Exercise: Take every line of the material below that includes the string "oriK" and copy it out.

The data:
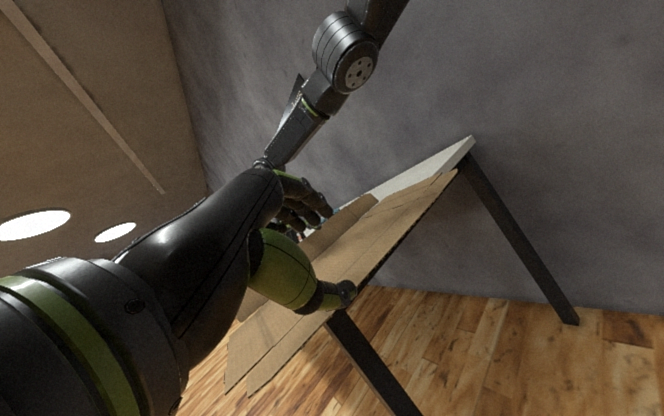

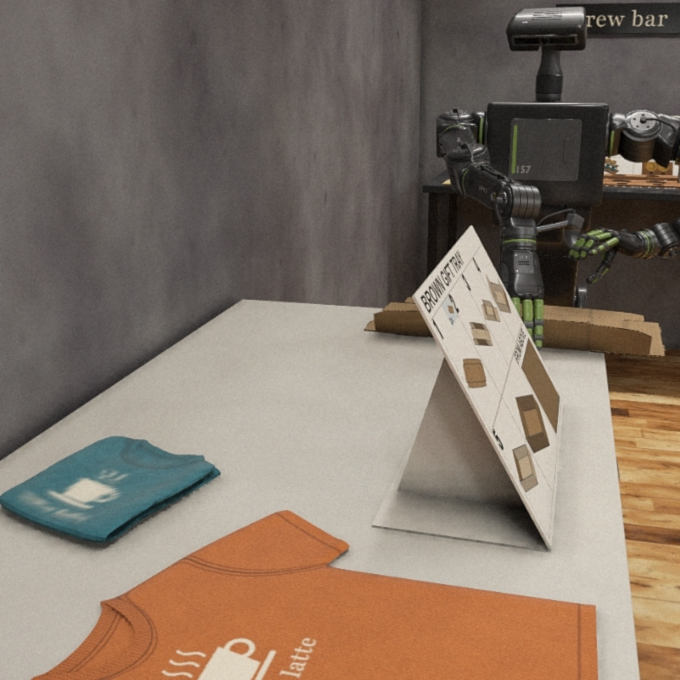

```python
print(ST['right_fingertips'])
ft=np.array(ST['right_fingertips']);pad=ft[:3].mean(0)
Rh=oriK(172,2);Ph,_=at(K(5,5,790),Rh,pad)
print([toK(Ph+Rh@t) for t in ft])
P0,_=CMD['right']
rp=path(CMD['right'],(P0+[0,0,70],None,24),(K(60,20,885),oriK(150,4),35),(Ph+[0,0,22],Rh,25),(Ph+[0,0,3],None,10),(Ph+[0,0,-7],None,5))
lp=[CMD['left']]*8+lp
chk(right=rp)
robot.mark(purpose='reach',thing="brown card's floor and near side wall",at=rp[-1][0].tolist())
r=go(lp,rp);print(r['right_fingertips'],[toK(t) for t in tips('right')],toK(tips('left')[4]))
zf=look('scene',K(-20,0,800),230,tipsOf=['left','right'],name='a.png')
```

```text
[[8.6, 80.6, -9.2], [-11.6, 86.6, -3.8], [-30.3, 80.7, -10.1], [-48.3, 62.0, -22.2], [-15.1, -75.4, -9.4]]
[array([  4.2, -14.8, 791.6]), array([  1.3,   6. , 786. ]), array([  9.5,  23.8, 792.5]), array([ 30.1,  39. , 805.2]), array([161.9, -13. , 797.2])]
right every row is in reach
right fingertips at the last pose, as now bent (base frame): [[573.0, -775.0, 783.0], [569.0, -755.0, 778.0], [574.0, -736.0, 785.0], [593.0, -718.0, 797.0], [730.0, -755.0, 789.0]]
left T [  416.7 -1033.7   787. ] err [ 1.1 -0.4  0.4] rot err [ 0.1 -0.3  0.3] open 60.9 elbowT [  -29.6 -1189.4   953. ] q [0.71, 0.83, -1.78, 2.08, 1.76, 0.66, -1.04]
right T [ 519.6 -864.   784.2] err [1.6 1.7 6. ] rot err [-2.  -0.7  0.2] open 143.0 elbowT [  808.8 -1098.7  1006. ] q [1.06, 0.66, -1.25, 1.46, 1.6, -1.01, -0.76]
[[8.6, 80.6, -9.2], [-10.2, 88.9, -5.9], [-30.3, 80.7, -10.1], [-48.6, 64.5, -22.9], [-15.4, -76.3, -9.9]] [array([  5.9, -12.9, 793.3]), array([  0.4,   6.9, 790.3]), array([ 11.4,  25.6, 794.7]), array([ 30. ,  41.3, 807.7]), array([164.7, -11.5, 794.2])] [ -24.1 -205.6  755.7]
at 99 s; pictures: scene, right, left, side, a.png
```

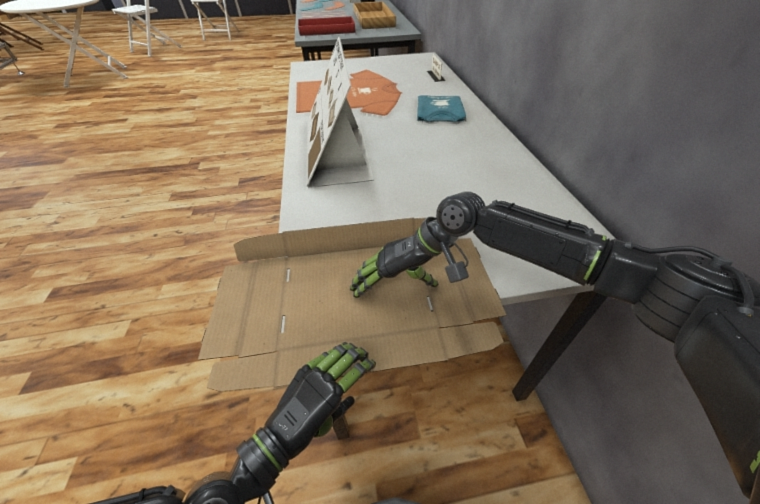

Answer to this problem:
Rh=oriK(172,2);Ph,_=at(K(5,5,790),Rh,pad)
rp=path(CMD['right'],(P0+[0,0,70],None,24),(K(60,20,885),oriK(150,4),35),(Ph+[0,0,22],Rh,25),(Ph+[0,0,3],None,10),(Ph+[0,0,-7],None,5))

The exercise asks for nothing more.